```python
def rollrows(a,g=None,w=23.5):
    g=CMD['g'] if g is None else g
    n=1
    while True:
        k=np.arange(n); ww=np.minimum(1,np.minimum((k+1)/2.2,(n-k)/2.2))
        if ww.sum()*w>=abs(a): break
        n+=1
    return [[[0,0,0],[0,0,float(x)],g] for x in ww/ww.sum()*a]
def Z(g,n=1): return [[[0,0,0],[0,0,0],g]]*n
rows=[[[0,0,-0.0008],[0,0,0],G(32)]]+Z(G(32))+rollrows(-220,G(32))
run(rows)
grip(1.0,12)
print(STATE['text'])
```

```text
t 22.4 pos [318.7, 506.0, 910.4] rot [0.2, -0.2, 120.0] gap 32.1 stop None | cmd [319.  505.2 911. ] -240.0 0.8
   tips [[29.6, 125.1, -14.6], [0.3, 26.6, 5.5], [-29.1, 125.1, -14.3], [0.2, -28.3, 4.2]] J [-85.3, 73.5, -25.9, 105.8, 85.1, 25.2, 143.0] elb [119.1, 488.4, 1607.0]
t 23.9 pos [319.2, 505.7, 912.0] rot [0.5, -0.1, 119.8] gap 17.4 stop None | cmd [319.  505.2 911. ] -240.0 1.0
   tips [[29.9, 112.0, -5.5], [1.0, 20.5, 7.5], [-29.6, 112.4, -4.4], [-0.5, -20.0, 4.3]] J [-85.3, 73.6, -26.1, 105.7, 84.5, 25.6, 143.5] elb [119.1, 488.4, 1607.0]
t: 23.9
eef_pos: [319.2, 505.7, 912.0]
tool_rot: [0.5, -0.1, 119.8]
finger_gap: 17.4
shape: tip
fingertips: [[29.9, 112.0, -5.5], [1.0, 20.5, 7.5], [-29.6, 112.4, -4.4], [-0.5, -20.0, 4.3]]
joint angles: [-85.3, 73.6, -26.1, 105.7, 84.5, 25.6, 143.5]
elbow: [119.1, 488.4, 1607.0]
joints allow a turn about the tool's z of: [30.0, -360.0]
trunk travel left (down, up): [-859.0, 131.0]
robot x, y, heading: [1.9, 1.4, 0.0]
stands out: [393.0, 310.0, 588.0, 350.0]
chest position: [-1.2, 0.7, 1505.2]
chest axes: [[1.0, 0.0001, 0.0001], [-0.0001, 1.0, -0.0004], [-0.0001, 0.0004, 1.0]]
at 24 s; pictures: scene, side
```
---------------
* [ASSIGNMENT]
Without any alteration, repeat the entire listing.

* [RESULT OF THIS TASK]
```python
def rollrows(a,g=None,w=23.5):
    g=CMD['g'] if g is None else g
    n=1
    while True:
        k=np.arange(n); ww=np.minimum(1,np.minimum((k+1)/2.2,(n-k)/2.2))
        if ww.sum()*w>=abs(a): break
        n+=1
    return [[[0,0,0],[0,0,float(x)],g] for x in ww/ww.sum()*a]
def Z(g,n=1): return [[[0,0,0],[0,0,0],g]]*n
rows=[[[0,0,-0.0008],[0,0,0],G(32)]]+Z(G(32))+rollrows(-220,G(32))
run(rows)
grip(1.0,12)
print(STATE['text'])
```

```text
t 22.4 pos [318.7, 506.0, 910.4] rot [0.2, -0.2, 120.0] gap 32.1 stop None | cmd [319.  505.2 911. ] -240.0 0.8
   tips [[29.6, 125.1, -14.6], [0.3, 26.6, 5.5], [-29.1, 125.1, -14.3], [0.2, -28.3, 4.2]] J [-85.3, 73.5, -25.9, 105.8, 85.1, 25.2, 143.0] elb [119.1, 488.4, 1607.0]
t 23.9 pos [319.2, 505.7, 912.0] rot [0.5, -0.1, 119.8] gap 17.4 stop None | cmd [319.  505.2 911. ] -240.0 1.0
   tips [[29.9, 112.0, -5.5], [1.0, 20.5, 7.5], [-29.6, 112.4, -4.4], [-0.5, -20.0, 4.3]] J [-85.3, 73.6, -26.1, 105.7, 84.5, 25.6, 143.5] elb [119.1, 488.4, 1607.0]
t: 23.9
eef_pos: [319.2, 505.7, 912.0]
tool_rot: [0.5, -0.1, 119.8]
finger_gap: 17.4
shape: tip
fingertips: [[29.9, 112.0, -5.5], [1.0, 20.5, 7.5], [-29.6, 112.4, -4.4], [-0.5, -20.0, 4.3]]
joint angles: [-85.3, 73.6, -26.1, 105.7, 84.5, 25.6, 143.5]
elbow: [119.1, 488.4, 1607.0]
joints allow a turn about the tool's z of: [30.0, -360.0]
trunk travel left (down, up): [-859.0, 131.0]
robot x, y, heading: [1.9, 1.4, 0.0]
stands out: [393.0, 310.0, 588.0, 350.0]
chest position: [-1.2, 0.7, 1505.2]
chest axes: [[1.0, 0.0001, 0.0001], [-0.0001, 1.0, -0.0004], [-0.0001, 0.0004, 1.0]]
at 24 s; pictures: scene, side
```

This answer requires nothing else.